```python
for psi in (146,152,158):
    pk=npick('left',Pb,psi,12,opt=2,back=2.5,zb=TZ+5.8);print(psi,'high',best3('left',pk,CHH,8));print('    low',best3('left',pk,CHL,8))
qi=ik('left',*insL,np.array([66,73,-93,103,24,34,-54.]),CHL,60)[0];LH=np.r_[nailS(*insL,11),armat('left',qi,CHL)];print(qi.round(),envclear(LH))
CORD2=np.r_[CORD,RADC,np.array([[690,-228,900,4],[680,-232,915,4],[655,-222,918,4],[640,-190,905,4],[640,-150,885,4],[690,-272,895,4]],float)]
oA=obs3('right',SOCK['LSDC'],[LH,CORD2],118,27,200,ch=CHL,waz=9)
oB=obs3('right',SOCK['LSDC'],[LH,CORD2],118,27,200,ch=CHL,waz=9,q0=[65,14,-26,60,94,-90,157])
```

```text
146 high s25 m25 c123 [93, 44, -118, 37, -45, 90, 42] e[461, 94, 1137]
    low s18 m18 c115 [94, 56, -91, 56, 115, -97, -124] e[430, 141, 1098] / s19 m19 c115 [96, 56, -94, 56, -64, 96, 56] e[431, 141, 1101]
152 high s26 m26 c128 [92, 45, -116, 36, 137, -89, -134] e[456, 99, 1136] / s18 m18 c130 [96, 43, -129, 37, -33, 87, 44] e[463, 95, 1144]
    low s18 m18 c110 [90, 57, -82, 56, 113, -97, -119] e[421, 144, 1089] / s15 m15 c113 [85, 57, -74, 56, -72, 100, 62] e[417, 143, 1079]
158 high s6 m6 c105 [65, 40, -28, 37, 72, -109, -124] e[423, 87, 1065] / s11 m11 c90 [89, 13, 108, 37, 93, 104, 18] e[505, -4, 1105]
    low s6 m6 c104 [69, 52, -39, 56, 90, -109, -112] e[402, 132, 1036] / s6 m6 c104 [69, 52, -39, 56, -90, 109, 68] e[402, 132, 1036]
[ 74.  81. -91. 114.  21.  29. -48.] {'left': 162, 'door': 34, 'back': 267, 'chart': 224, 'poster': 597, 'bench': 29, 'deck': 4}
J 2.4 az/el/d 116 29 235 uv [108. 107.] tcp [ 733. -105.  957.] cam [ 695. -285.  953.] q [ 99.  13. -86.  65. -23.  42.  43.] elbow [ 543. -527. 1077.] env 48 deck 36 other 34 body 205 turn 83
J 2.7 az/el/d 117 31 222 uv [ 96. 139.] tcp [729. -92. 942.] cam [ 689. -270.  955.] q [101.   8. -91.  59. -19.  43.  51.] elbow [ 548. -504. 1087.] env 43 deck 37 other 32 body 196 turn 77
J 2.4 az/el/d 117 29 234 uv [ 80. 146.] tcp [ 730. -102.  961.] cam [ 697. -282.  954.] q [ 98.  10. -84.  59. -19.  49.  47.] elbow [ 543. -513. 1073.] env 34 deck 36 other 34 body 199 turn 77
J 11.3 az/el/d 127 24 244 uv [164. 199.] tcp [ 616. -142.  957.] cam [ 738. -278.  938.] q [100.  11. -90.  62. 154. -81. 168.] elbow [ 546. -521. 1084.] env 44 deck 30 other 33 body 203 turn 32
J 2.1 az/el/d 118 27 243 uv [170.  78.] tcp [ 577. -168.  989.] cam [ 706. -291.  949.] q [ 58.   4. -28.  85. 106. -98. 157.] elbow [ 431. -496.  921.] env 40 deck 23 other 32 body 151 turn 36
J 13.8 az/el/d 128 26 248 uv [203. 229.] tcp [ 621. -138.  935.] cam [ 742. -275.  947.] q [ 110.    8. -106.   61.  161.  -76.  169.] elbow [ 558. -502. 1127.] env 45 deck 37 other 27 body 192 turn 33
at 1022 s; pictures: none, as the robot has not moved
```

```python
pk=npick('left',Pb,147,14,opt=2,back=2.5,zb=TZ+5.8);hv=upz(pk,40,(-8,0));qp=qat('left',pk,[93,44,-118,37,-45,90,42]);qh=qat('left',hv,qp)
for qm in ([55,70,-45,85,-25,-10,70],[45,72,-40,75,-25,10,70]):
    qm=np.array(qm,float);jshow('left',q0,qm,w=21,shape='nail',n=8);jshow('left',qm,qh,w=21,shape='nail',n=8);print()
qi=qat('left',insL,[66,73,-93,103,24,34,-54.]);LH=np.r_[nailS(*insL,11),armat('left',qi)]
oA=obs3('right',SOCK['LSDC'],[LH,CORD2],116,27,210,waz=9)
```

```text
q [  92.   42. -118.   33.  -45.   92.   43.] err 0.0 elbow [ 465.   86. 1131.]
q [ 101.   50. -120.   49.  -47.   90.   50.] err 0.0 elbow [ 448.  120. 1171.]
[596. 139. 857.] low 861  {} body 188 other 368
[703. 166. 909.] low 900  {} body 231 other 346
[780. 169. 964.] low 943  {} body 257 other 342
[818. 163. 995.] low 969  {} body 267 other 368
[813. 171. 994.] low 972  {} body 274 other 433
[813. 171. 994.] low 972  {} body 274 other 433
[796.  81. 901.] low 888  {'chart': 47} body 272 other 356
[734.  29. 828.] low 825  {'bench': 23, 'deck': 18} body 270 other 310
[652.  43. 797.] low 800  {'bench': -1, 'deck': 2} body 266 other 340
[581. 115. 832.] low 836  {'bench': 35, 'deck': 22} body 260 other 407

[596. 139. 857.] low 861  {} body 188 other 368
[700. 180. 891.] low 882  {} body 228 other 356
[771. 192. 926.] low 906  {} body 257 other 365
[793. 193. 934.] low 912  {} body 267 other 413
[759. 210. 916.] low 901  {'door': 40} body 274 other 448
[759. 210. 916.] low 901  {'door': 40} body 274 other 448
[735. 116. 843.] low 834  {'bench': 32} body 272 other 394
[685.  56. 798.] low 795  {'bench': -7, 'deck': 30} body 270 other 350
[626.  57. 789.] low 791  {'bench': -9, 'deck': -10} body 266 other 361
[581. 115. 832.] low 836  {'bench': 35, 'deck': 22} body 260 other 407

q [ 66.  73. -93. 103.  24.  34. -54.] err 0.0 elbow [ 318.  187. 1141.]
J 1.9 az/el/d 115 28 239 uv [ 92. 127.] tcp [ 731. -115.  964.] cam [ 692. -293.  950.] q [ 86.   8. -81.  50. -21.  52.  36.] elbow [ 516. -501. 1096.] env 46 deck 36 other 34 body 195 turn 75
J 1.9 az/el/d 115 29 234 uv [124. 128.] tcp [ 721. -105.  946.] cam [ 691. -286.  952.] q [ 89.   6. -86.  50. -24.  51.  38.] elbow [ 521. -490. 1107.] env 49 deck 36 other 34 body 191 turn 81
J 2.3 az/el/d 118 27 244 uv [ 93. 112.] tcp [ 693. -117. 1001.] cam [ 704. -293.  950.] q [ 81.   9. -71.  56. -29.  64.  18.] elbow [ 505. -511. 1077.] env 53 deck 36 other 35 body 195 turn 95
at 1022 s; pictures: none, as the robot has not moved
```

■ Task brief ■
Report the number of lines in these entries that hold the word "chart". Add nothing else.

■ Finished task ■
2